Art. 1.262 – Aplia-se à usucapião das coisas móveis o disposto nos arts. 1.243 e 1.244.
Lei 10.406/2002 – Acesso em 02/03/2026
O Artigo 1.262 do Código Civil de 2002 estabelece uma importante remissão normativa, determinando que se apliquem à usucapião de coisas móveis as disposições contidas nos artigos 1.243 e 1.244 do mesmo diploma legal. Essa remissão é crucial para a compreensão do instituto, pois preenche lacunas e uniformiza o tratamento de aspectos processuais e materiais da usucapião, independentemente da natureza do bem. A usucapião, em sua essência, é um modo originário de aquisição da propriedade pela posse prolongada, mansa, pacífica e com animus domini, e sua aplicação a bens móveis possui particularidades que exigem essa integração normativa.
Os artigos 1.243 e 1.244, aos quais o Art. 1.262 faz referência, tratam, respectivamente, da sucessão na posse (accessio possessionis e successio possessionis) e da causa da posse.
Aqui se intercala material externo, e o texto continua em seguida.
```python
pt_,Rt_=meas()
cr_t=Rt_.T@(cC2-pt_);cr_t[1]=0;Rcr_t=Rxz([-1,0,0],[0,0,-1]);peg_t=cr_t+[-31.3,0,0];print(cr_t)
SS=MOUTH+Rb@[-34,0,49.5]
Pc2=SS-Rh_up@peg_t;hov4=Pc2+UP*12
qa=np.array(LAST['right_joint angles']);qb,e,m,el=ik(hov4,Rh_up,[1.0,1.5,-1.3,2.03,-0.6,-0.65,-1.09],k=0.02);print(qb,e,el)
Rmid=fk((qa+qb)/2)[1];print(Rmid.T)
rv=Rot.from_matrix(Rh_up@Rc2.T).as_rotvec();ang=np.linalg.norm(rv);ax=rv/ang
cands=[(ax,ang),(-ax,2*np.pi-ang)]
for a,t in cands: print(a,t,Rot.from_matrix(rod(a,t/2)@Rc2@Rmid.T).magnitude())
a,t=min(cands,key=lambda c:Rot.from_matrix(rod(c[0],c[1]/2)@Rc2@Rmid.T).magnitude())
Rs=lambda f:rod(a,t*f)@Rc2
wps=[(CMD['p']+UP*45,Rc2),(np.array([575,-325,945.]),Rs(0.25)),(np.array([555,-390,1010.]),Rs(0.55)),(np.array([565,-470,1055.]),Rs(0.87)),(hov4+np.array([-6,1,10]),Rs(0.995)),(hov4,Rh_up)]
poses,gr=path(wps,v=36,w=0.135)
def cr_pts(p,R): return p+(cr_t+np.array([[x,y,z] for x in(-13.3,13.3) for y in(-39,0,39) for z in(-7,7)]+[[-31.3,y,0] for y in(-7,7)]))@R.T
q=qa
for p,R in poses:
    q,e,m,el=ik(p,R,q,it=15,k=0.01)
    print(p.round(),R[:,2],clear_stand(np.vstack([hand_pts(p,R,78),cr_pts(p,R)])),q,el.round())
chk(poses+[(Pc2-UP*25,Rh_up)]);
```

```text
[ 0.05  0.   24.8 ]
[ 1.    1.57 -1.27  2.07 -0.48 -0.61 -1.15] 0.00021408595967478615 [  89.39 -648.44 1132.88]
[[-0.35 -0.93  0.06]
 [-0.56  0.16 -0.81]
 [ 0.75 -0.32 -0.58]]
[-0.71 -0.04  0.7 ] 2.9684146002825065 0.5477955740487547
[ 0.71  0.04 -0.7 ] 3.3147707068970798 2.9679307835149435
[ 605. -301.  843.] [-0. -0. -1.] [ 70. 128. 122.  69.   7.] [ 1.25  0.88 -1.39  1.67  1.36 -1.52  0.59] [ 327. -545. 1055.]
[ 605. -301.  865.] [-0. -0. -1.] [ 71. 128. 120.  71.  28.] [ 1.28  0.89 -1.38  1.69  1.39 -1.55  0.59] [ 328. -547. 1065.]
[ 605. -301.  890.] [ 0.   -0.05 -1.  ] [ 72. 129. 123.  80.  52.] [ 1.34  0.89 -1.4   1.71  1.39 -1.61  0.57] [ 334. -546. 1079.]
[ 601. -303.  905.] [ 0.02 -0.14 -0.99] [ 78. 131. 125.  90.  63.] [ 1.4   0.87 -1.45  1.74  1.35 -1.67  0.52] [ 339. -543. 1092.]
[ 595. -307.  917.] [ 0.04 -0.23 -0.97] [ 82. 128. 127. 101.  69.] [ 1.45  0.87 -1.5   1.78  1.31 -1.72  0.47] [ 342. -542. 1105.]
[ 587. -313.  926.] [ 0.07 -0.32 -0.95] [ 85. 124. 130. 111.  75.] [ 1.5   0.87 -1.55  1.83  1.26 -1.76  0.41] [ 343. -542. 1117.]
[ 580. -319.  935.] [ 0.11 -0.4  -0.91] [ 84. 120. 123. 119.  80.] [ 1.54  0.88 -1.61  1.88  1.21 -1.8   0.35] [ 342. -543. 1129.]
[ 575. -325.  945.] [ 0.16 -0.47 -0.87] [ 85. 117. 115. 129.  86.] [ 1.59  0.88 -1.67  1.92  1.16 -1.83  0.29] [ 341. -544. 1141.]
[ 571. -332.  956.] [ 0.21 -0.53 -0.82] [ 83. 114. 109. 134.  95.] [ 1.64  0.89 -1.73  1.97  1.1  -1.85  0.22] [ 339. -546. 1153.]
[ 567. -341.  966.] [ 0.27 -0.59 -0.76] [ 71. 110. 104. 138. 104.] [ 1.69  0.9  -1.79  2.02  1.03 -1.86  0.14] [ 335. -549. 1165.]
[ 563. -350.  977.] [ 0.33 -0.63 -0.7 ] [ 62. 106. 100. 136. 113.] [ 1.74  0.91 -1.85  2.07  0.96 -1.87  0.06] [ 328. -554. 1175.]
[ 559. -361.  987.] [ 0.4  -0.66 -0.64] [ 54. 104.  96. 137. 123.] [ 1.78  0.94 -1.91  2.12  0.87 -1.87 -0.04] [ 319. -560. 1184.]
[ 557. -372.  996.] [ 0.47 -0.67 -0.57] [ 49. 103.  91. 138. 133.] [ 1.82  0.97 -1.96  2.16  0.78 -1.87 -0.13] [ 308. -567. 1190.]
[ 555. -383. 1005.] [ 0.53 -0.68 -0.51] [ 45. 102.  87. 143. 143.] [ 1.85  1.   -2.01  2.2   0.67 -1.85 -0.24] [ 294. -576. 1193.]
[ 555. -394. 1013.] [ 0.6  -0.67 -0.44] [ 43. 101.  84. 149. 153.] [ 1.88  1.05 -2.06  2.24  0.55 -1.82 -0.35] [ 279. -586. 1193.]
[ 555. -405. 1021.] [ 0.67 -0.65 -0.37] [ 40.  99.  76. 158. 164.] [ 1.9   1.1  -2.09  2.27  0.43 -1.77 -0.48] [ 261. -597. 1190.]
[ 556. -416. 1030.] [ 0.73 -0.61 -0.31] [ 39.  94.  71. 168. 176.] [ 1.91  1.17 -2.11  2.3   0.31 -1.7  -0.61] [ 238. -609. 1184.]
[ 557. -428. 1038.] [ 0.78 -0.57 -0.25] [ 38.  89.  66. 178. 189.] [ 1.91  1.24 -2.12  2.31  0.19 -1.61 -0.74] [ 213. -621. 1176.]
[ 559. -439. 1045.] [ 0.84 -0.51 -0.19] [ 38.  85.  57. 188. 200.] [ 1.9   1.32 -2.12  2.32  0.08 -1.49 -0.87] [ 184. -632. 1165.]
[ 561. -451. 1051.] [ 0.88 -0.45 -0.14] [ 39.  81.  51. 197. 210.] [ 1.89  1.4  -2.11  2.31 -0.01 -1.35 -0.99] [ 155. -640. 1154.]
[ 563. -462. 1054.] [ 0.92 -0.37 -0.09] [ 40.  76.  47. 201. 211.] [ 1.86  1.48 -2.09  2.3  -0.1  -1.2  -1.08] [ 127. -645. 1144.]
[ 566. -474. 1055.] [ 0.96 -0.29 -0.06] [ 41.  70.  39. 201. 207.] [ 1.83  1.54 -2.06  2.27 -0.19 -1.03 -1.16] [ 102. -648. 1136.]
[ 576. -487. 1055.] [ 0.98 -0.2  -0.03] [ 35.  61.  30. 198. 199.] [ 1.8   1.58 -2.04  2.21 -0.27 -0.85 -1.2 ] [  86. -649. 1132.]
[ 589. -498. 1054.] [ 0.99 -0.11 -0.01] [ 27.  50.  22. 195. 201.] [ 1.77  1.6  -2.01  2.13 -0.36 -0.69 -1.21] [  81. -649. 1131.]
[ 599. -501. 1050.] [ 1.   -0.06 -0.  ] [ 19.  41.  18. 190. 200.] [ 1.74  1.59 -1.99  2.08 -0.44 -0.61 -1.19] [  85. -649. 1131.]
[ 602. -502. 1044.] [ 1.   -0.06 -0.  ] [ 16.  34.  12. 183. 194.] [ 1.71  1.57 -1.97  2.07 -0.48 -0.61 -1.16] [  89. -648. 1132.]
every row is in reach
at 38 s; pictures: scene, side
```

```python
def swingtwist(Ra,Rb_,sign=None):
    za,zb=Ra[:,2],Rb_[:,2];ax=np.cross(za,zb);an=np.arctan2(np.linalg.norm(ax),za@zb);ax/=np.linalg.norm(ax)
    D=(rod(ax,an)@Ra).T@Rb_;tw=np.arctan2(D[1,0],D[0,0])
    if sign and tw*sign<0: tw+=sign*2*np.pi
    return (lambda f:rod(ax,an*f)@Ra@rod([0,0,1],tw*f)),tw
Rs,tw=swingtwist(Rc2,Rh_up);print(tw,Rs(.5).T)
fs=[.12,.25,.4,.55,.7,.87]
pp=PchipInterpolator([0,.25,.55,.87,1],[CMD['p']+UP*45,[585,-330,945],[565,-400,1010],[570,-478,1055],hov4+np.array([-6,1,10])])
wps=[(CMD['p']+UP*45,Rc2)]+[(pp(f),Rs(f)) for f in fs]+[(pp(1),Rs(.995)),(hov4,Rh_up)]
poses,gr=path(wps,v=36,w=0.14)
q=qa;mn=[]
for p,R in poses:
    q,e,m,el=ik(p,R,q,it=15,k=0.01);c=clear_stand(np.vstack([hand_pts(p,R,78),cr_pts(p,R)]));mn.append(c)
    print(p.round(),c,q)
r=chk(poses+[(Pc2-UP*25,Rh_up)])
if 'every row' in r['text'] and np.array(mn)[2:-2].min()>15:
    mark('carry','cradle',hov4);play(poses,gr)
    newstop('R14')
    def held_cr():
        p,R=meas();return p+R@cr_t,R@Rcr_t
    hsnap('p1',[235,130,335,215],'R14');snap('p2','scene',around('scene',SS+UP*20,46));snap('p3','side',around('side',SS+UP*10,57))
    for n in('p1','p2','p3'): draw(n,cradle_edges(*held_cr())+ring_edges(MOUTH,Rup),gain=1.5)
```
O Art. 1.243 permite que o possuidor some à sua posse a dos seus antecessores, desde que contínuas e pacíficas, para fins de contagem do prazo aquisitivo. Já o Art. 1.244 veda a aquisição por usucapião de bens cuja posse derive de atos de mera permissão ou tolerância, ou que sejam objeto de violência ou clandestinidade, reforçando a necessidade de posse qualificada. A aplicação dessas regras aos bens móveis é fundamental para determinar a legitimidade e o prazo da posse, elementos essenciais para a configuração da usucapião.
Na prática advocatícia, a interpretação do Art. 1.262, em conjunto com os artigos remetidos, é vital para a propositura ou defesa em ações de usucapião de bens móveis. Questões como a comprovação da continuidade da posse, a análise da boa-fé e a distinção entre posse ad usucapionem e posse precária são frequentemente debatidas. A jurisprudência tem consolidado o entendimento de que a posse deve ser exercida com ânimo de dono, sem interrupções e sem oposição, para que se configure o direito à usucapião. Conforme análises realizadas pelo sistema de inteligência artificial jurídica Redizz, que mapeia a legislação brasileira, a correta aplicação desses preceitos é determinante para o sucesso das demandas.
A doutrina, por sua vez, discute a extensão da aplicação subsidiária, ponderando se outras normas da usucapião imobiliária poderiam ser analogicamente aplicadas aos bens móveis, além das expressamente mencionadas. Contudo, a interpretação predominante é restritiva, limitando a remissão aos artigos 1.243 e 1.244, dada a especificidade da usucapião de bens móveis, que possui prazos e requisitos próprios (Arts. 1.260 e 1.261 do CC). A clareza na aplicação dessas normas é crucial para evitar insegurança jurídica e garantir a efetividade do instituto da usucapião no âmbito dos bens móveis.